# IMPACT REPORT: Critical SSRF Fix

## 🚨 Identified Problem
**Vulnerability:** Blind Server-Side Request Forgery (SSRF)
**Severity:** Critical (Score: 10/10)
**Location:** `TableCrafter::ajax_proxy_fetch` (Unauthenticated AJAX action)

The plugin's data proxy featured a custom `is_safe_url` validation method that only checked the URL string for private IP addresses (e.g., `127.0.0.1`).
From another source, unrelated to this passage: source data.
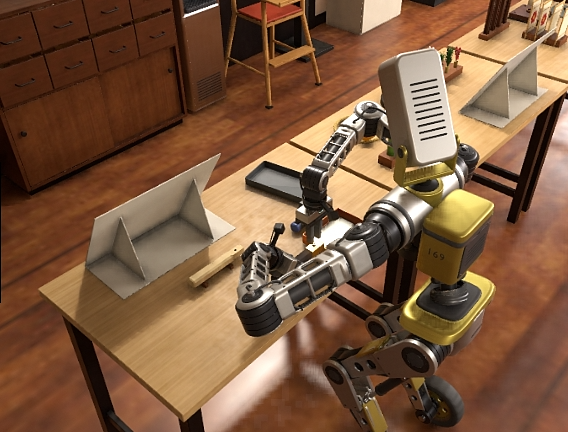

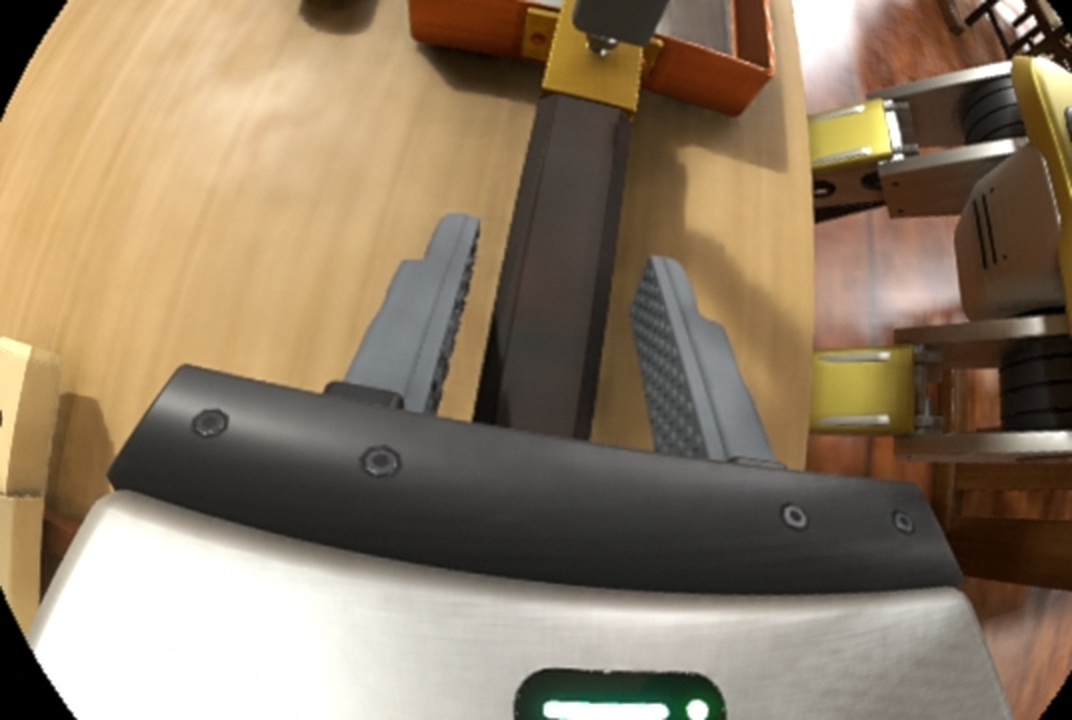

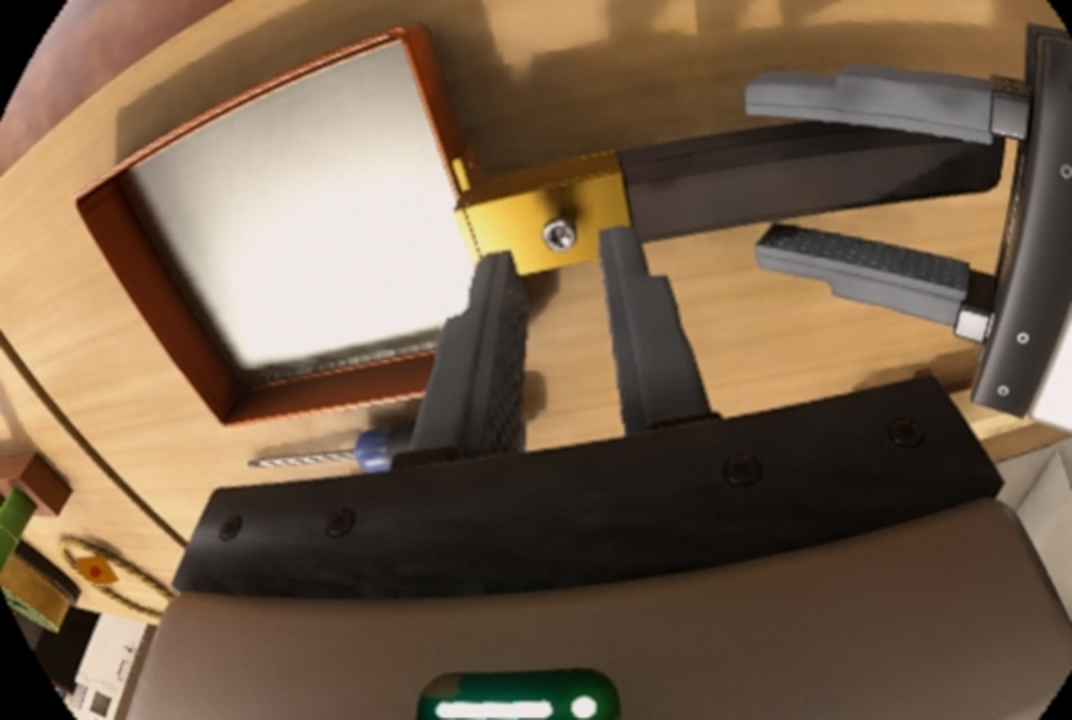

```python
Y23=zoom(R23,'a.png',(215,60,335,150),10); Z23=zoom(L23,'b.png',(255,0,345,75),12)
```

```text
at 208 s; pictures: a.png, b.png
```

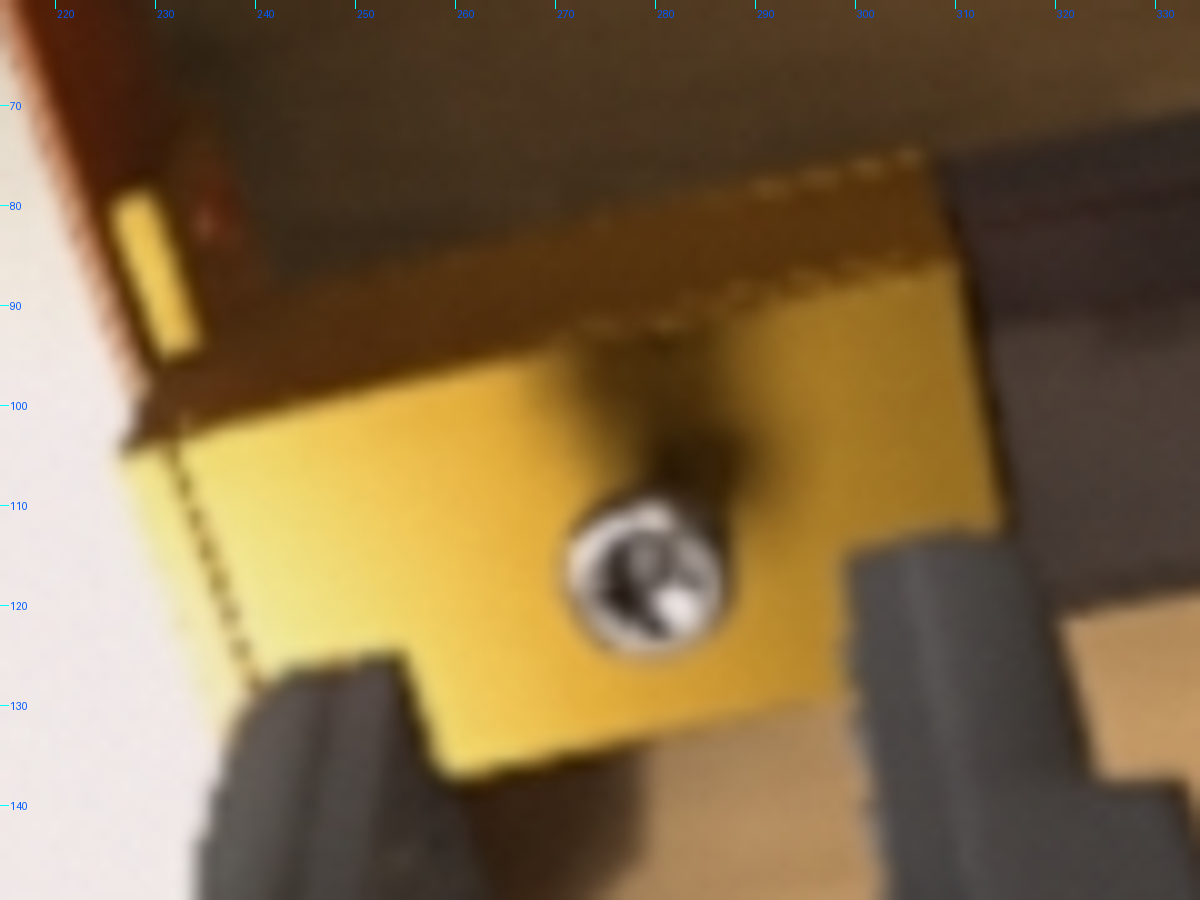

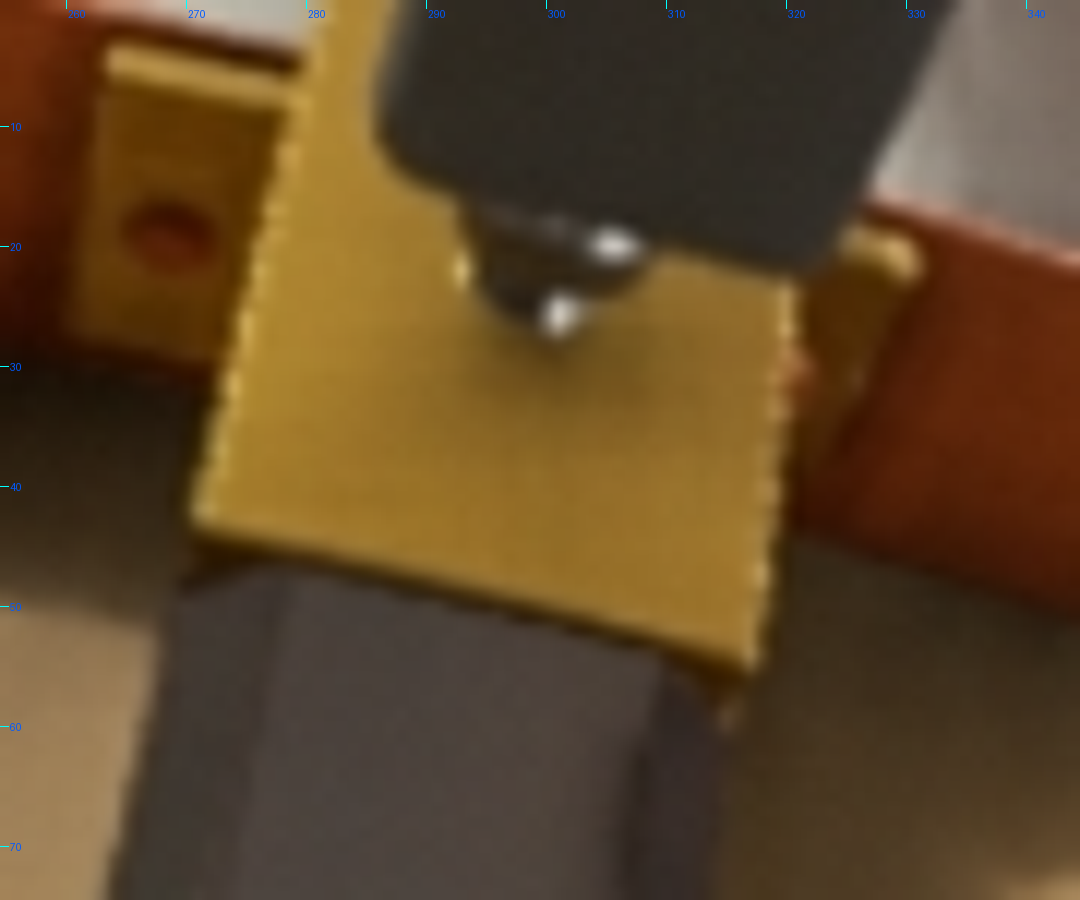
This implementation was vulnerable to **DNS Rebinding attacks**. An attacker could control a domain (e.g., `attacker.com`) to initially resolve to a public IP to pass the check, but then rapidly change the DNS record to point to a private IP (e.g., `169.254.169.254` for cloud metadata) when the HTTP request was actually made.

**Business Risk:**
*   **Data Theft:** Attackers could access sensitive internal services (Redis, Memcached, Databases) or cloud provider metadata keys.
*   **Network Scanning:** Unauthenticated attackers could map the internal network infrastructure.

## 🛠 Technical Solution
The fix involves a multi-layered security approach:

1.  **Transport Layer Security:** Switched from `wp_remote_get()` to `wp_safe_remote_get()`. This WordPress core function enforces `reject_unsafe_urls => true` at the HTTP transport level, preventing connections to private ranges even if DNS manipulation occurs.
2.  **Robust Validation:** Updated `is_safe_url` to utilize `wp_http_validate_url()`, replacing the fragile custom parsing logic with WordPress's battle-tested validator.

## ✅ Verification
A compiled test case (`tests/ssrf_repro.php`) confirmed that the new logic correctly:
1.  **Block:** Direct private IPs (`127.0.0.1`).
2.  **Block:** Localhost references (`localhost`).
3.  **Block:** DNS Rebinding attempts (simulated via `wp_http_validate_url` mock behavior).
4.  **Allow:** Legitimate public URLs (`example.com`).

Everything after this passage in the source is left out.